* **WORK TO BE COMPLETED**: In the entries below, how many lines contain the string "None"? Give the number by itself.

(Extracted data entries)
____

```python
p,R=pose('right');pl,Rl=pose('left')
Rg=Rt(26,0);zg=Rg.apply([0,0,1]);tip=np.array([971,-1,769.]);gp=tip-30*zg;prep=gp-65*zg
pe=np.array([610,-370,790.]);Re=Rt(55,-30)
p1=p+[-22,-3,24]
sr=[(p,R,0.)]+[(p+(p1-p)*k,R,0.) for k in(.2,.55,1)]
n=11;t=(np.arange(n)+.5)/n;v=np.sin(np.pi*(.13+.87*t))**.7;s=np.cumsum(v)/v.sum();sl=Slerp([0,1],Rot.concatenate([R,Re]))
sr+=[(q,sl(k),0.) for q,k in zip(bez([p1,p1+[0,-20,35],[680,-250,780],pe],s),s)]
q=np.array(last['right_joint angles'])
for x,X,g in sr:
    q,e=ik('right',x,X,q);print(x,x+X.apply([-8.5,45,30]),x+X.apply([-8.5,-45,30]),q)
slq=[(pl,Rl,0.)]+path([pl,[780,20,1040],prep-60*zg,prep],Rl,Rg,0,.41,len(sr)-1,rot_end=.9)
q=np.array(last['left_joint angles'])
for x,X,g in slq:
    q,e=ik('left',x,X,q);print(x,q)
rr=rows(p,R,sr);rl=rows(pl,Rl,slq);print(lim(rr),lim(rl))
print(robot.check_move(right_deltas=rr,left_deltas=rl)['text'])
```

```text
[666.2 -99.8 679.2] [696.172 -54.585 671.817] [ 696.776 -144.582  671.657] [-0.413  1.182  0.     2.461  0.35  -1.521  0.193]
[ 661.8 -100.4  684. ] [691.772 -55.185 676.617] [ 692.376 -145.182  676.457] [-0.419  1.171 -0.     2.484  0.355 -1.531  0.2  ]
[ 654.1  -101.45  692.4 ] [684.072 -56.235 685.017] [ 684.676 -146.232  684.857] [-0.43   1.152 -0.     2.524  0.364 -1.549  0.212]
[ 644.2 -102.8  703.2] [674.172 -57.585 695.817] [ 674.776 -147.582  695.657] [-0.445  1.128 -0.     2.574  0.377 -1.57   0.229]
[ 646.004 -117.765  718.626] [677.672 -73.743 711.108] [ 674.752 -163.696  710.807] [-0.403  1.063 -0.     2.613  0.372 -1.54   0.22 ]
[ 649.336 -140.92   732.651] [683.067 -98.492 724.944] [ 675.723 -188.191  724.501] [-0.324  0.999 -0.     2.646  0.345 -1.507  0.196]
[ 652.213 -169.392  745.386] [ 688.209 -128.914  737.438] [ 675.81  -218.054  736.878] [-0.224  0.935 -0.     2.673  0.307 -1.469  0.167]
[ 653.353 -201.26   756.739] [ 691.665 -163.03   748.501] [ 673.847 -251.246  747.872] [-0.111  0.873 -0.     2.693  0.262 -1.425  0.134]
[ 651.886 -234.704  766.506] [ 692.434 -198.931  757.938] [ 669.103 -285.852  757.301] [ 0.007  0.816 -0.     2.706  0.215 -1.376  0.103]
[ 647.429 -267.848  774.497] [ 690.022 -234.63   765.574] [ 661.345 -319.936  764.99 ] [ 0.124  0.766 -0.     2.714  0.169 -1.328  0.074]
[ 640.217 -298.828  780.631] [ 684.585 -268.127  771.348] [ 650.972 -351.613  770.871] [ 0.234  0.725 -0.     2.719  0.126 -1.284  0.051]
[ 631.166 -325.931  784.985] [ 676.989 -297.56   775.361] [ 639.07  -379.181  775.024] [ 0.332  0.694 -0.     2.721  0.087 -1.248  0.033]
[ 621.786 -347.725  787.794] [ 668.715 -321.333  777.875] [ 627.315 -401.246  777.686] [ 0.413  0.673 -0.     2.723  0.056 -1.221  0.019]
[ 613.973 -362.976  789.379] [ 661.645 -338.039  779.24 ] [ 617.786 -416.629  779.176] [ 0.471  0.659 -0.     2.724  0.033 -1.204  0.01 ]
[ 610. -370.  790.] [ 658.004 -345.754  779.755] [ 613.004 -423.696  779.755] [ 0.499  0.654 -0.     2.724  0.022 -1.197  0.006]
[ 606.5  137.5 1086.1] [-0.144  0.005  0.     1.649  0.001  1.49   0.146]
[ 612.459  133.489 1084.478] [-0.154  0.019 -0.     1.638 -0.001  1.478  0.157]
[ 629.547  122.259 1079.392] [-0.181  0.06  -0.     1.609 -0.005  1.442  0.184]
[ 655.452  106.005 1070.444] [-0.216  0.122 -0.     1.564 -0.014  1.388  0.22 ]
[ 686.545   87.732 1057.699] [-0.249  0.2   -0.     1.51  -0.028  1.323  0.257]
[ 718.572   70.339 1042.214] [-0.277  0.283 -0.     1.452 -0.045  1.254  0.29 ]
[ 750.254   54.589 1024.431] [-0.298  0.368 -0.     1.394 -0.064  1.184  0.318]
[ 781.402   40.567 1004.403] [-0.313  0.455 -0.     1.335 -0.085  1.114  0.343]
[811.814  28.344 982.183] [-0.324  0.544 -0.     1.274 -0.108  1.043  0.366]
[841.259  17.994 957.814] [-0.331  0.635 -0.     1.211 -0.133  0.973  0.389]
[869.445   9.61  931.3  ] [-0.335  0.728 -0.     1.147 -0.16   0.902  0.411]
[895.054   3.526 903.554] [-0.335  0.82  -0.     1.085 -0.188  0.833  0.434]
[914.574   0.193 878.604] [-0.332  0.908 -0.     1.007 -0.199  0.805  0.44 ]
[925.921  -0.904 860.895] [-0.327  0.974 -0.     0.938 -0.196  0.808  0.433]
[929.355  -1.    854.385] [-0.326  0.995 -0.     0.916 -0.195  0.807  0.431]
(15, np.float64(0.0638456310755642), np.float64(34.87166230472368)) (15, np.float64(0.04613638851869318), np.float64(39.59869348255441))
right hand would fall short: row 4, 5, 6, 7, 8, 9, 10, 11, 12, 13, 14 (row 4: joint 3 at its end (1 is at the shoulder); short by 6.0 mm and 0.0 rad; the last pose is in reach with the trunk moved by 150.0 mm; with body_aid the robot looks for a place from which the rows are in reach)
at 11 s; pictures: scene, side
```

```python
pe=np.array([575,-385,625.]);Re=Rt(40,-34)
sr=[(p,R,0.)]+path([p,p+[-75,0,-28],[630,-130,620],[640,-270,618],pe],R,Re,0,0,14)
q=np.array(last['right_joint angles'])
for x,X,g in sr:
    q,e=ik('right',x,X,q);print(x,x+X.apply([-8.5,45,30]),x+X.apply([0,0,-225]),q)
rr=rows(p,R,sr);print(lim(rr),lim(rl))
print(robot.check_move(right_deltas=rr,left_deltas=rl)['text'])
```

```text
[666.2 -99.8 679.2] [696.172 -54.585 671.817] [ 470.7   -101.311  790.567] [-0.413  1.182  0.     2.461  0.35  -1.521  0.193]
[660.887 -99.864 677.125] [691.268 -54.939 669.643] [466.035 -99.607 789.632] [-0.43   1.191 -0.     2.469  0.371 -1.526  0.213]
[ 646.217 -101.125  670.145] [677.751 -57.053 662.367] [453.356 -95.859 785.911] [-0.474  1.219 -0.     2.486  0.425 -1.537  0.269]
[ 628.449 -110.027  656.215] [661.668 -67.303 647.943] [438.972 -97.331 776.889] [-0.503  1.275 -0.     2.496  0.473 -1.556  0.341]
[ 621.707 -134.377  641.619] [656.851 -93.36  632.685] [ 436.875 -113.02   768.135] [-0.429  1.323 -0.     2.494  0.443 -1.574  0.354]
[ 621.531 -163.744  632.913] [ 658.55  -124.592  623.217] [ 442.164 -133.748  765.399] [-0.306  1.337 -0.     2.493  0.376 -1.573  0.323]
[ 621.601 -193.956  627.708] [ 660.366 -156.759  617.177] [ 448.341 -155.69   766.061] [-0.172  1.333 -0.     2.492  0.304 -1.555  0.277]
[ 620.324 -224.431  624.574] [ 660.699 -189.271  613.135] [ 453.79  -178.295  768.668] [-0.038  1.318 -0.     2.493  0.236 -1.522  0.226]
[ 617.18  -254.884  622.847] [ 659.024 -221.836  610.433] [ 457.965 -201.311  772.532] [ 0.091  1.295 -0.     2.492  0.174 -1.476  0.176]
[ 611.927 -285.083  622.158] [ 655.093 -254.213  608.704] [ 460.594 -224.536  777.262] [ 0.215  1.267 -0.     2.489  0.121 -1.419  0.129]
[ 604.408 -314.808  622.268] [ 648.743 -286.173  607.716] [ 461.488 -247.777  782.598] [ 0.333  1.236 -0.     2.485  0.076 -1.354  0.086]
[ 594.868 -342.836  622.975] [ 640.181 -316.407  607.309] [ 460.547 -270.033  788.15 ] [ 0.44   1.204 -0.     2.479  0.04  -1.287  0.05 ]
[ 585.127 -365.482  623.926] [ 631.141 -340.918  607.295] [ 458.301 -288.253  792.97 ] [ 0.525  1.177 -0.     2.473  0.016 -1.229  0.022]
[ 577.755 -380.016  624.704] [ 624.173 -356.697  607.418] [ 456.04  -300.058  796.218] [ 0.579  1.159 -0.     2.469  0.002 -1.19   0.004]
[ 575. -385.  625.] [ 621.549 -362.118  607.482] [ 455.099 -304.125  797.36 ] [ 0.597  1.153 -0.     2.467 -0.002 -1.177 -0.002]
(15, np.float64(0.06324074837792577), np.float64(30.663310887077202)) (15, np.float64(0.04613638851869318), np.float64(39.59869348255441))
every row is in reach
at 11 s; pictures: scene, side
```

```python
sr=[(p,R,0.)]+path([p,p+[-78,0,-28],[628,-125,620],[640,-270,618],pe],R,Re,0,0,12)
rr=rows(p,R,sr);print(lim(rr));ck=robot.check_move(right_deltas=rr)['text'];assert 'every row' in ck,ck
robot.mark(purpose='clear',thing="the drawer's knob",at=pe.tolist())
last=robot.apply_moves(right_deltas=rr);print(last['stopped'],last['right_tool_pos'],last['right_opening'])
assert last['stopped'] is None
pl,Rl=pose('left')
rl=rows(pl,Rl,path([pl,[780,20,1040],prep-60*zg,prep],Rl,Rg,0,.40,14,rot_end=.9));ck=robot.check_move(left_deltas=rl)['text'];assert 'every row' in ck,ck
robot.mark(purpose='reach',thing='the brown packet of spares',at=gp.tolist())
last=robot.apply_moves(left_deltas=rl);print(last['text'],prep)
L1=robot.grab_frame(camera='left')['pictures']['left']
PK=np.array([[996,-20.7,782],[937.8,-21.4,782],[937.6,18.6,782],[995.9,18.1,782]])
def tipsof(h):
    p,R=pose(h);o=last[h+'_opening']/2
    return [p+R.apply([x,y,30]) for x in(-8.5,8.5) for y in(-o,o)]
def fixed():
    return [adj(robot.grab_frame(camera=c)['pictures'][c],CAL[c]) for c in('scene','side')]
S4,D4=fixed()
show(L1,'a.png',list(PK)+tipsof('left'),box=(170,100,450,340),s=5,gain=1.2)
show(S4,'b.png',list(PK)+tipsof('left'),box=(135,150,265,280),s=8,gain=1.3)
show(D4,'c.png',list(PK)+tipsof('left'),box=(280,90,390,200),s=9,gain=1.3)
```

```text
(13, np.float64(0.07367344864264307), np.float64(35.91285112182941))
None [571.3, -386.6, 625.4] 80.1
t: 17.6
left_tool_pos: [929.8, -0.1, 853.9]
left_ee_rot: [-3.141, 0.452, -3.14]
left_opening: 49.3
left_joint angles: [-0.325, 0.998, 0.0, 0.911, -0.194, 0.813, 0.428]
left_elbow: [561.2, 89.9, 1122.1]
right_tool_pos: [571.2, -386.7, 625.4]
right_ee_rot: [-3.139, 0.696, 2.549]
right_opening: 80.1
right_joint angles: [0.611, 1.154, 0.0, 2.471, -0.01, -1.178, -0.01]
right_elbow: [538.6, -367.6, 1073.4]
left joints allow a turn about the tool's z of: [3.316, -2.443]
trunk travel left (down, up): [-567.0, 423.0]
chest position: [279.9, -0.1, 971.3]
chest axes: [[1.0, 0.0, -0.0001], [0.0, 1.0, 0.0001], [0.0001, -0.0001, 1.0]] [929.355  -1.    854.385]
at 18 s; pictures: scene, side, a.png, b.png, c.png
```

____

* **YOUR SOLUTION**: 2